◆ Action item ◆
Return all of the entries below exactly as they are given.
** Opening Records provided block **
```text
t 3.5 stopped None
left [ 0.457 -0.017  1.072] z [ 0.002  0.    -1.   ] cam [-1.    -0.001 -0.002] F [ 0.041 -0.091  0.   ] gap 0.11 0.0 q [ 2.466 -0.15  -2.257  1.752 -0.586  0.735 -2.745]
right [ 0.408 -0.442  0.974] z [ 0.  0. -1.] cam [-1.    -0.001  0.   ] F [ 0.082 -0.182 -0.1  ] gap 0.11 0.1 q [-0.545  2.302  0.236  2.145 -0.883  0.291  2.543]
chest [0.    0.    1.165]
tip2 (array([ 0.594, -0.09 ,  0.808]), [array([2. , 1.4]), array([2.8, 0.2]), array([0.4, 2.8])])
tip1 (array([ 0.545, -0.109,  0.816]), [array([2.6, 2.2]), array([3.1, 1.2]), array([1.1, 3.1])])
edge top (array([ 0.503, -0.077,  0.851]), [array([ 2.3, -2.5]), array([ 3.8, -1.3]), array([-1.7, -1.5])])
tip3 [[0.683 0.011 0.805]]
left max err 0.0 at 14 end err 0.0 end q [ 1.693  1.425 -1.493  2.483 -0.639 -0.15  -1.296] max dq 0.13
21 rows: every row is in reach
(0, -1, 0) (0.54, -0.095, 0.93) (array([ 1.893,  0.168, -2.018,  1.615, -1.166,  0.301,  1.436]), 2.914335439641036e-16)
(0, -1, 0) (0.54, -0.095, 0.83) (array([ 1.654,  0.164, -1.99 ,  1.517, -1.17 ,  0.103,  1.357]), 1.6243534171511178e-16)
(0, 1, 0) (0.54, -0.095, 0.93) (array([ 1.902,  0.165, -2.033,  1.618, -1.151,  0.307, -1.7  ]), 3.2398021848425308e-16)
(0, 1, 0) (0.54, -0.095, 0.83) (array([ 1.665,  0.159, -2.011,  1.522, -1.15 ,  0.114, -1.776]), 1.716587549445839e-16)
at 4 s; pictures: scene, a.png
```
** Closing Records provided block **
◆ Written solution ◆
```text
t 3.5 stopped None
left [ 0.457 -0.017  1.072] z [ 0.002  0.    -1.   ] cam [-1.    -0.001 -0.002] F [ 0.041 -0.091  0.   ] gap 0.11 0.0 q [ 2.466 -0.15  -2.257  1.752 -0.586  0.735 -2.745]
right [ 0.408 -0.442  0.974] z [ 0.  0. -1.] cam [-1.    -0.001  0.   ] F [ 0.082 -0.182 -0.1  ] gap 0.11 0.1 q [-0.545  2.302  0.236  2.145 -0.883  0.291  2.543]
chest [0.    0.    1.165]
tip2 (array([ 0.594, -0.09 ,  0.808]), [array([2. , 1.4]), array([2.8, 0.2]), array([0.4, 2.8])])
tip1 (array([ 0.545, -0.109,  0.816]), [array([2.6, 2.2]), array([3.1, 1.2]), array([1.1, 3.1])])
edge top (array([ 0.503, -0.077,  0.851]), [array([ 2.3, -2.5]), array([ 3.8, -1.3]), array([-1.7, -1.5])])
tip3 [[0.683 0.011 0.805]]
left max err 0.0 at 14 end err 0.0 end q [ 1.693  1.425 -1.493  2.483 -0.639 -0.15  -1.296] max dq 0.13
21 rows: every row is in reach
(0, -1, 0) (0.54, -0.095, 0.93) (array([ 1.893,  0.168, -2.018,  1.615, -1.166,  0.301,  1.436]), 2.914335439641036e-16)
(0, -1, 0) (0.54, -0.095, 0.83) (array([ 1.654,  0.164, -1.99 ,  1.517, -1.17 ,  0.103,  1.357]), 1.6243534171511178e-16)
(0, 1, 0) (0.54, -0.095, 0.93) (array([ 1.902,  0.165, -2.033,  1.618, -1.151,  0.307, -1.7  ]), 3.2398021848425308e-16)
(0, 1, 0) (0.54, -0.095, 0.83) (array([ 1.665,  0.159, -2.011,  1.522, -1.15 ,  0.114, -1.776]), 1.716587549445839e-16)
at 4 s; pictures: scene, a.png
```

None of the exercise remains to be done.